I was not in the studio much October and I too get nervous about coming back to take that first class. I was nervous because I am supposed to be able to do everything but the reality is, why I should I get nervous. I am human. I thought I would plank while away, and I did not. I walked a lot as we toured Ireland, but that was the extent of the physical activity. But here is the deal. It is okay to take a break but it just as important, even more important to come back. and not to delay in coming back. I took Calla’s T-Barre-X Circuit Class on Monday morning. Wow! Great class! She has such positivity, encouragement, excitement and energy, that it made me work hard, challenge myself and give me the confidence I needed to say that I could do it. But most of all, we had fun! So the days of “I have to much to do” are over and I will commit myself to come in and get back at it. “Barre all excuses.” I took that first class and now I just need to keep going. I felt a little weak, but I AM strong and my muscles remember that strength and are building back up to it.
Last Wednesday, I had the honor of being a speaker at the Duneland Chamber’s First Annual Hatta Girl Event. I spoke about having time for yourself, which is basically a speech reminding myself of what I need to do. For those of you who were not able to go, here is a little bit what I wrote…
Hatta Girl 2017
Every January, I take some time to set resolutions for the New Year and on my list is to find “balance”; balance between work and life. This was a goal before having children and is even more so now with a family. I never felt like I could do it all, pulled in many directions. I still feel that way, however, now, I finally feel better about the idea of Balance, this idea of Balance will not be on my New Years resolution list. Why? Well, because there is no such thing a perfect balance; it is an idea not a reality. As women, we instead jump from one task to the next and that is the key; we are not “multitasking” rather we are just good at doing “multiple” tasks. We can be mom and be wife and be successful in any career choice as well. There is no reason to choose one role or the other. It just so happens, that in my life, I switch from one hat to the next quite a bit but at one single moment, I am either mom or the next minute Barre + Beyond owner. In addition, I wear many more “hats”
So this year, “balance” will not be on my list. Rather my goal is to BE PRESENT. Be in the moment and focus on the task at hand; to stop planning and stop stressing. So when my children are talking to me about a friend at school, I will put my phone down and listen and be present. When my husband calls in the middle of his workday, to stop what I am doing and be present. When I’m taking my beagle Ellie for a walk, to be present and just walk, not on the phone and not thinking about anything but feeling the air, watching the birds.

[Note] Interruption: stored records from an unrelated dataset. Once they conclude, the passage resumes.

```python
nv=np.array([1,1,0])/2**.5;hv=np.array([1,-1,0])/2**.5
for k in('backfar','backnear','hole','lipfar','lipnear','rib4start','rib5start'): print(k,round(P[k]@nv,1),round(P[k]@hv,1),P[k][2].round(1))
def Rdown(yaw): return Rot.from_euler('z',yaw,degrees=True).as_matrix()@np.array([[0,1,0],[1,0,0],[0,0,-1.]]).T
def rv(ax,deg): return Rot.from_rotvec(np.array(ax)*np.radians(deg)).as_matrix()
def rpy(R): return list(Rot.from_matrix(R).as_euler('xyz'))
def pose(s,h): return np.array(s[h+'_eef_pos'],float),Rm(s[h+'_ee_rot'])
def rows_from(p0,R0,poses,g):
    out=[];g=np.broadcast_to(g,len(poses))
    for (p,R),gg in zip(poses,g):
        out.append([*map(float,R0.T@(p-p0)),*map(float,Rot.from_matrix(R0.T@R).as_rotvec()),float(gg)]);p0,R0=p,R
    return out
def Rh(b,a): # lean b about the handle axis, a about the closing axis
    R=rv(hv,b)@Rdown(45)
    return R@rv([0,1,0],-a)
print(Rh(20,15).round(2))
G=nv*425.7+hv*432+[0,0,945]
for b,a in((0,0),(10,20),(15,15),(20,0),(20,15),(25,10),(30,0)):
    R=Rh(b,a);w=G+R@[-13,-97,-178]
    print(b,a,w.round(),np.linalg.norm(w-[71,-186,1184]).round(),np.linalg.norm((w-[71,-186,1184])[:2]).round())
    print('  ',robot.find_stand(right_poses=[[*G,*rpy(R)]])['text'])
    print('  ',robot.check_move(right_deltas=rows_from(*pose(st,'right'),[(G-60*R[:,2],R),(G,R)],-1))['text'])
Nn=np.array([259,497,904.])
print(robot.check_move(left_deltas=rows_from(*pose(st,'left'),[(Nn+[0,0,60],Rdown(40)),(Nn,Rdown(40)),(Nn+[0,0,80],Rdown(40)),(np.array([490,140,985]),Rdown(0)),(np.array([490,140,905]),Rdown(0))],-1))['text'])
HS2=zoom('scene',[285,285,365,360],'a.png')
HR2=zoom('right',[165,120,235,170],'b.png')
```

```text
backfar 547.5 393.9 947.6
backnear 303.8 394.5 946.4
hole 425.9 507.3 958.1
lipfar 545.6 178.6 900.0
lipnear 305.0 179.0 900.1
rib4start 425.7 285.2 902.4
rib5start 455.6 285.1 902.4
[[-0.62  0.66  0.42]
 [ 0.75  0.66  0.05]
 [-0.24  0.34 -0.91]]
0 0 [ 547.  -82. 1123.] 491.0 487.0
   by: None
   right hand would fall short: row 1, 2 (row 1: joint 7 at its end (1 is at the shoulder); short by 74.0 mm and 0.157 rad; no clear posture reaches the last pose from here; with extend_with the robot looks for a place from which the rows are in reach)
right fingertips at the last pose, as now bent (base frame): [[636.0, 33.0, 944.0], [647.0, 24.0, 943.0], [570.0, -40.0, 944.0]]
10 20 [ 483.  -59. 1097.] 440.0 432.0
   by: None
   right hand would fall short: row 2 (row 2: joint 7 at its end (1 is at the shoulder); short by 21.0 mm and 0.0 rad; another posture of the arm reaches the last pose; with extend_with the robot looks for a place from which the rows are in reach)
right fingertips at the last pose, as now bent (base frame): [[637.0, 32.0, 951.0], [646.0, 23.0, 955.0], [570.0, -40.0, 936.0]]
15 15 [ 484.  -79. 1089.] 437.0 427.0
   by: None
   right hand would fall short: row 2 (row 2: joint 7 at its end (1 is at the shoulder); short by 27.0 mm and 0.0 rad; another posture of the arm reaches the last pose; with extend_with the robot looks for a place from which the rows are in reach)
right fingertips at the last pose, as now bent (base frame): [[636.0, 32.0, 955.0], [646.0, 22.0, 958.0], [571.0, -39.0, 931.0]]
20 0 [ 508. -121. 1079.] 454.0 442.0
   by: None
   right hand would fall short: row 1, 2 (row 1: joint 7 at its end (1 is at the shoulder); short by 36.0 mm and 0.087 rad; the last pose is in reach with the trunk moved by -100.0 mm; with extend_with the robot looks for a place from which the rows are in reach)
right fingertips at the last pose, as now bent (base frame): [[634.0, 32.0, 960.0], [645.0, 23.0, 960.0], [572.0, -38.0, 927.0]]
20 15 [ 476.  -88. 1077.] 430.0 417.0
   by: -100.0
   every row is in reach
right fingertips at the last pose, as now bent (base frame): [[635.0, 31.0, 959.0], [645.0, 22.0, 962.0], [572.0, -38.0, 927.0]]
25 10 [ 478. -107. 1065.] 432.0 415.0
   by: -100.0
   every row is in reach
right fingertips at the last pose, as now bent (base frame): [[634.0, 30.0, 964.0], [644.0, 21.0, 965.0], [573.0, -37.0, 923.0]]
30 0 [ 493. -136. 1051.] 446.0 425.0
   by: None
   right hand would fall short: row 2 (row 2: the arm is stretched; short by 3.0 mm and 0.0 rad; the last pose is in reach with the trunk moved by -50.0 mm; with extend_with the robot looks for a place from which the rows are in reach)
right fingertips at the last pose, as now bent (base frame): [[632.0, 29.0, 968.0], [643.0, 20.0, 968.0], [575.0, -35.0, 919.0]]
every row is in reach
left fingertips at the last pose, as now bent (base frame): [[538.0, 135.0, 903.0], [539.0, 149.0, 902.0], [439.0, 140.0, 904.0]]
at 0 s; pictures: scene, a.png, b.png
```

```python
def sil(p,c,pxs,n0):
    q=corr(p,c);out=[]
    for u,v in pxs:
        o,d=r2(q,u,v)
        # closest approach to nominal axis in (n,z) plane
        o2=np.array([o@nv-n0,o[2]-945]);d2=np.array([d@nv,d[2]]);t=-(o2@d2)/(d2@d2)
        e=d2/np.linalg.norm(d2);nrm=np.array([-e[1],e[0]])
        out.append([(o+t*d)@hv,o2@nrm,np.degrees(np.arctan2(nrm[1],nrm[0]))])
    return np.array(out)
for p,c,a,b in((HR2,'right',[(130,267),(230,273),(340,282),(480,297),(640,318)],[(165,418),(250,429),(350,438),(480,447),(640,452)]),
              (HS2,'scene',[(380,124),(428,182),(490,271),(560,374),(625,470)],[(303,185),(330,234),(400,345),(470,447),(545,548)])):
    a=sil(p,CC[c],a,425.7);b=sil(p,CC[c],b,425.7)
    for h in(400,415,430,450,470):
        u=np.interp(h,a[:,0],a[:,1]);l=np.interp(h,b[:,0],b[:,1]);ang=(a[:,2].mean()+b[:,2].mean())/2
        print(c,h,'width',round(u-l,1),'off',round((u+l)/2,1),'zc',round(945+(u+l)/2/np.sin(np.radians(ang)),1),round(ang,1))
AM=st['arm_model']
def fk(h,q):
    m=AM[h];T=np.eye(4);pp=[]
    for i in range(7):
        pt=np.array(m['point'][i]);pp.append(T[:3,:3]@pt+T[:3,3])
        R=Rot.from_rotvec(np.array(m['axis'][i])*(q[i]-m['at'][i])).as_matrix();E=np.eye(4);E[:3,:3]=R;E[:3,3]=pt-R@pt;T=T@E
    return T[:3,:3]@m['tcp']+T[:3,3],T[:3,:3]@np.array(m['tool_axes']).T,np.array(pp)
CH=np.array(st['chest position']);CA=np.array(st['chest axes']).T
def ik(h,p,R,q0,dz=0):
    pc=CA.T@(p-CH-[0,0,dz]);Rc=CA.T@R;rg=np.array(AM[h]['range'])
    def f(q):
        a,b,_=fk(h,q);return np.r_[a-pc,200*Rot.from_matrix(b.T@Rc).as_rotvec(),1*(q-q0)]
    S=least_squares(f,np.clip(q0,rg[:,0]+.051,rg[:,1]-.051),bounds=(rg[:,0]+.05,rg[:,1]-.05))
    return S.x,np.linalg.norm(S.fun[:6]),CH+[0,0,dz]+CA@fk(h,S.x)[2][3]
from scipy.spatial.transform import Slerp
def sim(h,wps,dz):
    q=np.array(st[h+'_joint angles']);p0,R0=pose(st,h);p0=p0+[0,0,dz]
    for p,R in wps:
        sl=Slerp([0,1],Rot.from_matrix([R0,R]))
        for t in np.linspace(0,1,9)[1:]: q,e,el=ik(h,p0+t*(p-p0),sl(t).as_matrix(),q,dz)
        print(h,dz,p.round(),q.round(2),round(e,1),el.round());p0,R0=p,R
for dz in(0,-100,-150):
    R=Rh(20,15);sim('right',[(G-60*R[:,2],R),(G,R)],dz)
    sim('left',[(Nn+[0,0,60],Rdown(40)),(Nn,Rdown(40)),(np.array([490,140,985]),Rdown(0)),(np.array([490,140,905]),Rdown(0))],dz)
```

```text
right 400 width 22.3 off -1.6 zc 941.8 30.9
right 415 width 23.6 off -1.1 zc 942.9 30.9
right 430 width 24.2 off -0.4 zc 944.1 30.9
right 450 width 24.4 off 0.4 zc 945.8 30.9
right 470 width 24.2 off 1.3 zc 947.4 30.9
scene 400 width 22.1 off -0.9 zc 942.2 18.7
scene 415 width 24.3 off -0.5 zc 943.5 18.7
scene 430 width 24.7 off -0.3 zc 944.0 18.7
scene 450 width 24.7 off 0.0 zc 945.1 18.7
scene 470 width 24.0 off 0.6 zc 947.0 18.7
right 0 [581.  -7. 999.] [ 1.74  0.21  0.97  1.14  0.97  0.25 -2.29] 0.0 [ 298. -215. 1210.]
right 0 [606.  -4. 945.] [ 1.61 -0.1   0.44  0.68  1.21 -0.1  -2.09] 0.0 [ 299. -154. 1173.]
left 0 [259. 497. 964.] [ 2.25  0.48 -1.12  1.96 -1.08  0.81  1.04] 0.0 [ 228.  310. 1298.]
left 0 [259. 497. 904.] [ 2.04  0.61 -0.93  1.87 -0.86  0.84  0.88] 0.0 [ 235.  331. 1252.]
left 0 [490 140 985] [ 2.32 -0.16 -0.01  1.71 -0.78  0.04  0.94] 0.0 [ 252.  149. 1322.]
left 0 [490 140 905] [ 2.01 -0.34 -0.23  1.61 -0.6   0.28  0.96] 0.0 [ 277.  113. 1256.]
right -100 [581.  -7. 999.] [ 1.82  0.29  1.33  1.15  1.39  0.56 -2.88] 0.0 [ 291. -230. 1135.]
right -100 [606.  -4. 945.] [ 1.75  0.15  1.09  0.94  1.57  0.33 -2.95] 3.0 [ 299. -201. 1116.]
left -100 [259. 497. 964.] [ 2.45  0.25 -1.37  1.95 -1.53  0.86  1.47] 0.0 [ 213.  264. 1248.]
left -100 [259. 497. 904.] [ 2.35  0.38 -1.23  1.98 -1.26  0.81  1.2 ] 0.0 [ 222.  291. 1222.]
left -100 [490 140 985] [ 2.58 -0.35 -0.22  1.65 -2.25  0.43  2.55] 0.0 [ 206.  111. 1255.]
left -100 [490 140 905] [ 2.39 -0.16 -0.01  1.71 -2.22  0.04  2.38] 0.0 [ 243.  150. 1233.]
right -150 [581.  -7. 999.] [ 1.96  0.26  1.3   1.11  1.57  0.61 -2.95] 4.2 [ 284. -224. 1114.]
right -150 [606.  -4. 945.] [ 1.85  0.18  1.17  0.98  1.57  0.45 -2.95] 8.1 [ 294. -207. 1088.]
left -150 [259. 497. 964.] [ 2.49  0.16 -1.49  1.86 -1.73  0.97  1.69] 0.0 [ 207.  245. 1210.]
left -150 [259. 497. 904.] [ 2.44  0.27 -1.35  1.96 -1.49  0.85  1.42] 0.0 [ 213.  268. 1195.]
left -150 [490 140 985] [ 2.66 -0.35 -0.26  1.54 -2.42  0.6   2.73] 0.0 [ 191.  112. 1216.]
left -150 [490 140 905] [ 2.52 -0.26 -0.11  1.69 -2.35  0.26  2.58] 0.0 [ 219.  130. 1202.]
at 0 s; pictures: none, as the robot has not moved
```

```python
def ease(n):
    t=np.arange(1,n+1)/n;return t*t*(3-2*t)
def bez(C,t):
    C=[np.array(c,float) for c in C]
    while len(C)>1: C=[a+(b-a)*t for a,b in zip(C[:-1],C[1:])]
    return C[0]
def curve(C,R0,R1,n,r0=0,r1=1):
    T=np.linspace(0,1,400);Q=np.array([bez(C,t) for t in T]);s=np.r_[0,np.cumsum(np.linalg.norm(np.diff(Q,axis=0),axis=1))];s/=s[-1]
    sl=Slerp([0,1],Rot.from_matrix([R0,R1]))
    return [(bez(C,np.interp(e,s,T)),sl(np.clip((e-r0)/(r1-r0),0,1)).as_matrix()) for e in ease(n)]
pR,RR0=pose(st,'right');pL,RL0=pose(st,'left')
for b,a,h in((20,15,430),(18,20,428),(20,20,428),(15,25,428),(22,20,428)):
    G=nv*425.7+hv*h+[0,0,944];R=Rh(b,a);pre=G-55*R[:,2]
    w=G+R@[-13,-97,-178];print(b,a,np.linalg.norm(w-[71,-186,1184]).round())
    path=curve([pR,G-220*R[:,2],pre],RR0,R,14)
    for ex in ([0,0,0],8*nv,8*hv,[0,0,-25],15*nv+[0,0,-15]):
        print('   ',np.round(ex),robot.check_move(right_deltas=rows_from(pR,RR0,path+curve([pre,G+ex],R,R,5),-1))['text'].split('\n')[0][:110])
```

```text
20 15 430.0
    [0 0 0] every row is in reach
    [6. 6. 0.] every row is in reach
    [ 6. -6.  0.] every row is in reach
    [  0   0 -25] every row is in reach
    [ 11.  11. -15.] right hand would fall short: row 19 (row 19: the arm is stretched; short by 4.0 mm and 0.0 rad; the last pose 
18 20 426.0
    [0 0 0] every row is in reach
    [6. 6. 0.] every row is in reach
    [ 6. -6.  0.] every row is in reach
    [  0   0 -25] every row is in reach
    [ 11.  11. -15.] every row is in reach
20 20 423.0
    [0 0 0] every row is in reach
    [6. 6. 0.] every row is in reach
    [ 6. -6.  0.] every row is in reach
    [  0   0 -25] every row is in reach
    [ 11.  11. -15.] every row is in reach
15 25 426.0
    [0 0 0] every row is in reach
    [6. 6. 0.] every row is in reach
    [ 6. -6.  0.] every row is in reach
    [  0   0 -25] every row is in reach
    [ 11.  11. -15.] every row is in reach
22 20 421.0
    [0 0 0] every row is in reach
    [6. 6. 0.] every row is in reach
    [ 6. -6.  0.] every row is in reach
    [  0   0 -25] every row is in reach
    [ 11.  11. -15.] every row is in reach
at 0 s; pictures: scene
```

So the question is how we, yes, us, the women in this room, wear all the hats we wear? The answer is focus. But how do we achieve that focus when we are challenged with so many tasks. For me, it was ballet. By the age of 15, I was dancing 30-40 hours a week at a top pre-professional ballet school, on top of attending a prominent All- Girl’s High School. I had to learn the concept of time management on an extreme level. I learned how to focus. Dancing talk me how to focus; not just the idea of how to focus on my muscles but how to channel that focus from movement to studies. Personally, the exercise was an outlet physically and mentally and I needed that time for myself in order to be able to sit down to study. I needed dance even more during my years at Duke University, when I added a whole new social aspect that I steered clear from in high school. I met my husband, then just a guy I like to chat with, now my husband of 12 years. He taught me more about focus at the task at hand in order to be the most efficient. He taught me how to have fun and work hard. He has given so much of himself to our family and me and when we moved to Chesterton 5 years ago, I found myself with an opportunity to do what I love.
I opened the studio when Liza, my youngest, was just 6 weeks old. The goal for the studio was and is to empower women to achieve not only physical strength but also mental strength; a toughness that carries beyond the barre into everyday life. Now, I understand even more as I wear all my hats, that I need barre, just as I needed dance back in high school. It is like you may need your run, or your bike ride or your alone time. I need that time for myself to be able to focus; to be able to be present.; to be a good mom; to be an active community member; to be a Hebrew teacher for our temple’s children; to be a best friend to my husband; to be a role model for my children; and to be here today.
I’m honored to be up here with all the other ladies today. Hats off to all our ladies and thank your for sharing barre love with me today. Let’s scratch The Idea of balance. Take time for yourself to help you focus; to help you just Be present; Be Beautiful; Be You. Cheers!